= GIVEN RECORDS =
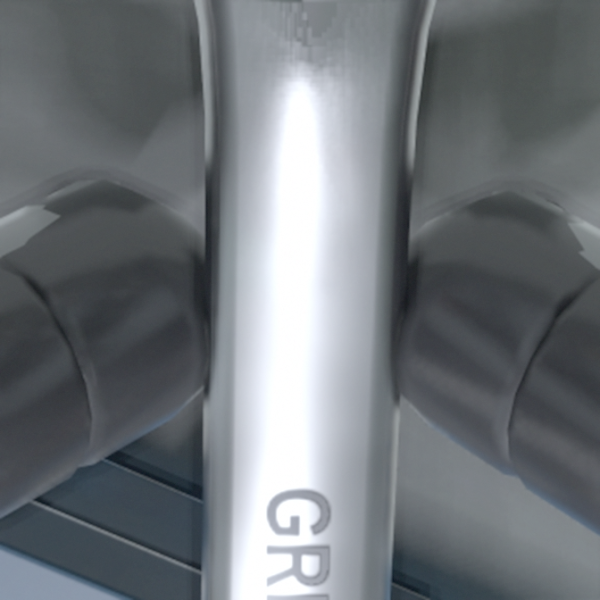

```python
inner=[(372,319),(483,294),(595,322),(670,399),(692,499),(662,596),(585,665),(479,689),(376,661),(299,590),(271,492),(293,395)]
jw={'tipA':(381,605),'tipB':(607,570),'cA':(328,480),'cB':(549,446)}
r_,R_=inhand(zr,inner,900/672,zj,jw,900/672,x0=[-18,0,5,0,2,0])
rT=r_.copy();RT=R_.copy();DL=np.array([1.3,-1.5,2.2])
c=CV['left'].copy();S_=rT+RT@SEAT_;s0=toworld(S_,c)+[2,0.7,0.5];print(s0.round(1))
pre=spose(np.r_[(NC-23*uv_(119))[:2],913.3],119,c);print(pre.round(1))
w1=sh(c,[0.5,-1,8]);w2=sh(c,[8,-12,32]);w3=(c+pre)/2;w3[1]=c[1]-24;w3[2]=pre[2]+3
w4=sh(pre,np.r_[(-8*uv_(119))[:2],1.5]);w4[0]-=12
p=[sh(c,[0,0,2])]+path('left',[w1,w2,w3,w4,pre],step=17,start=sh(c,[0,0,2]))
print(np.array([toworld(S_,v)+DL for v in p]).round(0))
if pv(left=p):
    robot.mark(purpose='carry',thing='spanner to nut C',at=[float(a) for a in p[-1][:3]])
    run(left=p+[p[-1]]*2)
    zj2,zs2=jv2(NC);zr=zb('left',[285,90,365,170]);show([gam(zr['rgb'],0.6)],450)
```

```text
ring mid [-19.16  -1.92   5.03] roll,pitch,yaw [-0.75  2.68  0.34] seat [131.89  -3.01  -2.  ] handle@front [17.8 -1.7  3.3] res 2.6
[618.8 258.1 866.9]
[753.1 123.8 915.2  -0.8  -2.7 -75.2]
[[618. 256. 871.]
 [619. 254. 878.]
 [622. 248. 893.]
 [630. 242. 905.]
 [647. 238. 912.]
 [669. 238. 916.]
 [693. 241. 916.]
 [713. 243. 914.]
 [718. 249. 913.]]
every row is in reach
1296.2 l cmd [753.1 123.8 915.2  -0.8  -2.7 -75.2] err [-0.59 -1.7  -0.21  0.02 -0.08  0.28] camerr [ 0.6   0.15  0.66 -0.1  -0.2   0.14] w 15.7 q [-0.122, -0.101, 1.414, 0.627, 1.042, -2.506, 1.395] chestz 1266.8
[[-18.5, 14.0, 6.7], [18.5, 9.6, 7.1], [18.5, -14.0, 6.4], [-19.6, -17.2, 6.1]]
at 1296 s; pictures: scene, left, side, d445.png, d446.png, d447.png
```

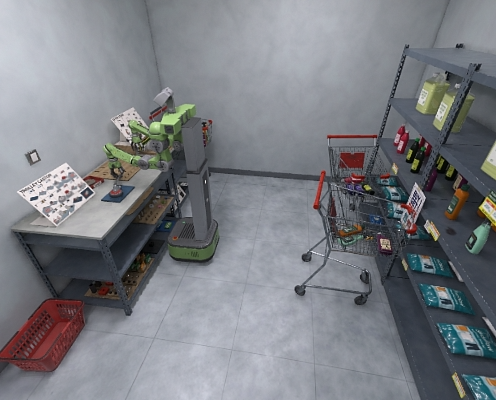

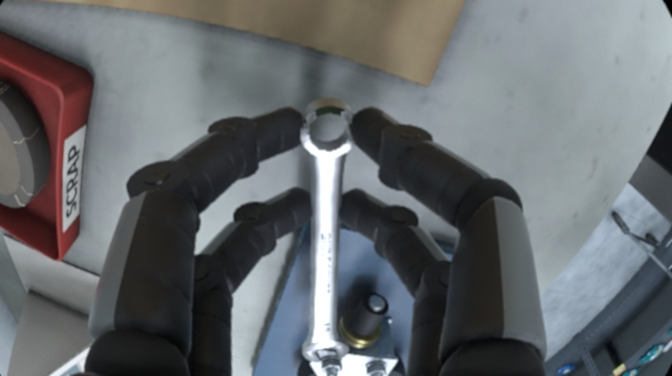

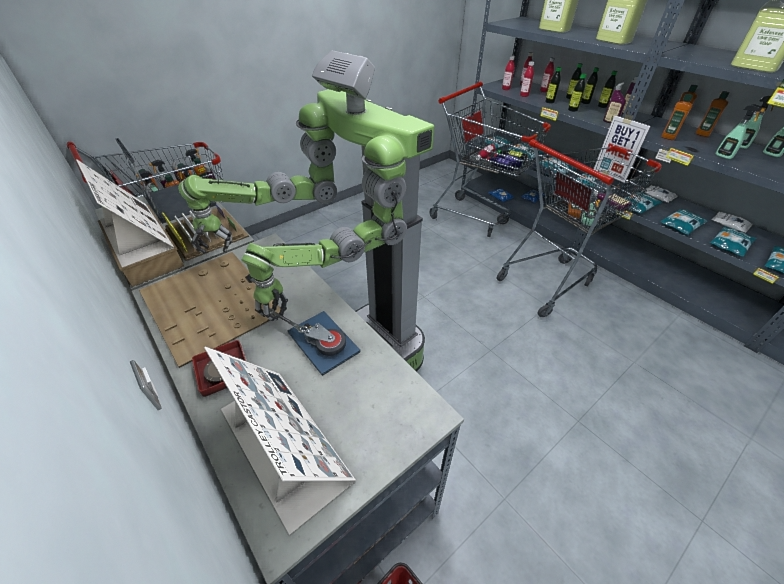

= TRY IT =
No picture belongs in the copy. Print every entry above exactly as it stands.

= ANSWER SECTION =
```python
inner=[(372,319),(483,294),(595,322),(670,399),(692,499),(662,596),(585,665),(479,689),(376,661),(299,590),(271,492),(293,395)]
jw={'tipA':(381,605),'tipB':(607,570),'cA':(328,480),'cB':(549,446)}
r_,R_=inhand(zr,inner,900/672,zj,jw,900/672,x0=[-18,0,5,0,2,0])
rT=r_.copy();RT=R_.copy();DL=np.array([1.3,-1.5,2.2])
c=CV['left'].copy();S_=rT+RT@SEAT_;s0=toworld(S_,c)+[2,0.7,0.5];print(s0.round(1))
pre=spose(np.r_[(NC-23*uv_(119))[:2],913.3],119,c);print(pre.round(1))
w1=sh(c,[0.5,-1,8]);w2=sh(c,[8,-12,32]);w3=(c+pre)/2;w3[1]=c[1]-24;w3[2]=pre[2]+3
w4=sh(pre,np.r_[(-8*uv_(119))[:2],1.5]);w4[0]-=12
p=[sh(c,[0,0,2])]+path('left',[w1,w2,w3,w4,pre],step=17,start=sh(c,[0,0,2]))
print(np.array([toworld(S_,v)+DL for v in p]).round(0))
if pv(left=p):
    robot.mark(purpose='carry',thing='spanner to nut C',at=[float(a) for a in p[-1][:3]])
    run(left=p+[p[-1]]*2)
    zj2,zs2=jv2(NC);zr=zb('left',[285,90,365,170]);show([gam(zr['rgb'],0.6)],450)
```

```text
ring mid [-19.16  -1.92   5.03] roll,pitch,yaw [-0.75  2.68  0.34] seat [131.89  -3.01  -2.  ] handle@front [17.8 -1.7  3.3] res 2.6
[618.8 258.1 866.9]
[753.1 123.8 915.2  -0.8  -2.7 -75.2]
[[618. 256. 871.]
 [619. 254. 878.]
 [622. 248. 893.]
 [630. 242. 905.]
 [647. 238. 912.]
 [669. 238. 916.]
 [693. 241. 916.]
 [713. 243. 914.]
 [718. 249. 913.]]
every row is in reach
1296.2 l cmd [753.1 123.8 915.2  -0.8  -2.7 -75.2] err [-0.59 -1.7  -0.21  0.02 -0.08  0.28] camerr [ 0.6   0.15  0.66 -0.1  -0.2   0.14] w 15.7 q [-0.122, -0.101, 1.414, 0.627, 1.042, -2.506, 1.395] chestz 1266.8
[[-18.5, 14.0, 6.7], [18.5, 9.6, 7.1], [18.5, -14.0, 6.4], [-19.6, -17.2, 6.1]]
at 1296 s; pictures: scene, left, side, d445.png, d446.png, d447.png
```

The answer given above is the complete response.